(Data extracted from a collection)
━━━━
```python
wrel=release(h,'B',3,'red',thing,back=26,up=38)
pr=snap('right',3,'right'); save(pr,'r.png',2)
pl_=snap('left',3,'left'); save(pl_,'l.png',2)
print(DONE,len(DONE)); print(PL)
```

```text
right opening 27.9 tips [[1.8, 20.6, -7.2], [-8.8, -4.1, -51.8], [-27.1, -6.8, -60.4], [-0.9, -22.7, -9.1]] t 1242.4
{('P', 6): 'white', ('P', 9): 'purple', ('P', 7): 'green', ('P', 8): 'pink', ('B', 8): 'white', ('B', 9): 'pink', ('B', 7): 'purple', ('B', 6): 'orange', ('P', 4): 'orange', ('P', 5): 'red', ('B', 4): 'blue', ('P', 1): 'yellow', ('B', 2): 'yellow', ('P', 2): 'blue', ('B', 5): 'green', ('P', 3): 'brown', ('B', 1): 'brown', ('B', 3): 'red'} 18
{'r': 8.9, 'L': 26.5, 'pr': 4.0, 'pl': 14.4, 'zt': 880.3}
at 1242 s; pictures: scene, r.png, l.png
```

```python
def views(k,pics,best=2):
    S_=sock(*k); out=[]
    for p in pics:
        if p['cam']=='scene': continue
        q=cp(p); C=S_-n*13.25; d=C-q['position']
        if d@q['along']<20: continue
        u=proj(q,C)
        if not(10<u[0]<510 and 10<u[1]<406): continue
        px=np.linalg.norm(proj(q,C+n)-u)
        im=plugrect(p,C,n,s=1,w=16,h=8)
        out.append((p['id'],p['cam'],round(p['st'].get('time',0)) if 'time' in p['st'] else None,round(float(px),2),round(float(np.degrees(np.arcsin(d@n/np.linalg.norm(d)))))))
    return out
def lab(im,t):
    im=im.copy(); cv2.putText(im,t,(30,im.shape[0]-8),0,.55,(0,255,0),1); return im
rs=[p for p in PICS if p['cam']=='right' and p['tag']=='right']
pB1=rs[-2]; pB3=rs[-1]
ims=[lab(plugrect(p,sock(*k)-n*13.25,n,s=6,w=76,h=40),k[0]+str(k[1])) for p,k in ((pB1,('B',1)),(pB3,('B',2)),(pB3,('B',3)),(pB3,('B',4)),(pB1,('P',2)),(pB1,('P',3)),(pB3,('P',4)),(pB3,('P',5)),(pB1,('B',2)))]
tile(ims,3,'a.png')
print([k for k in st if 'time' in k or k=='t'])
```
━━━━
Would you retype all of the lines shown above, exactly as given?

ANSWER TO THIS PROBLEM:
```python
wrel=release(h,'B',3,'red',thing,back=26,up=38)
pr=snap('right',3,'right'); save(pr,'r.png',2)
pl_=snap('left',3,'left'); save(pl_,'l.png',2)
print(DONE,len(DONE)); print(PL)
```

```text
right opening 27.9 tips [[1.8, 20.6, -7.2], [-8.8, -4.1, -51.8], [-27.1, -6.8, -60.4], [-0.9, -22.7, -9.1]] t 1242.4
{('P', 6): 'white', ('P', 9): 'purple', ('P', 7): 'green', ('P', 8): 'pink', ('B', 8): 'white', ('B', 9): 'pink', ('B', 7): 'purple', ('B', 6): 'orange', ('P', 4): 'orange', ('P', 5): 'red', ('B', 4): 'blue', ('P', 1): 'yellow', ('B', 2): 'yellow', ('P', 2): 'blue', ('B', 5): 'green', ('P', 3): 'brown', ('B', 1): 'brown', ('B', 3): 'red'} 18
{'r': 8.9, 'L': 26.5, 'pr': 4.0, 'pl': 14.4, 'zt': 880.3}
at 1242 s; pictures: scene, r.png, l.png
```

```python
def views(k,pics,best=2):
    S_=sock(*k); out=[]
    for p in pics:
        if p['cam']=='scene': continue
        q=cp(p); C=S_-n*13.25; d=C-q['position']
        if d@q['along']<20: continue
        u=proj(q,C)
        if not(10<u[0]<510 and 10<u[1]<406): continue
        px=np.linalg.norm(proj(q,C+n)-u)
        im=plugrect(p,C,n,s=1,w=16,h=8)
        out.append((p['id'],p['cam'],round(p['st'].get('time',0)) if 'time' in p['st'] else None,round(float(px),2),round(float(np.degrees(np.arcsin(d@n/np.linalg.norm(d)))))))
    return out
def lab(im,t):
    im=im.copy(); cv2.putText(im,t,(30,im.shape[0]-8),0,.55,(0,255,0),1); return im
rs=[p for p in PICS if p['cam']=='right' and p['tag']=='right']
pB1=rs[-2]; pB3=rs[-1]
ims=[lab(plugrect(p,sock(*k)-n*13.25,n,s=6,w=76,h=40),k[0]+str(k[1])) for p,k in ((pB1,('B',1)),(pB3,('B',2)),(pB3,('B',3)),(pB3,('B',4)),(pB1,('P',2)),(pB1,('P',3)),(pB3,('P',4)),(pB3,('P',5)),(pB1,('B',2)))]
tile(ims,3,'a.png')
print([k for k in st if 'time' in k or k=='t'])
```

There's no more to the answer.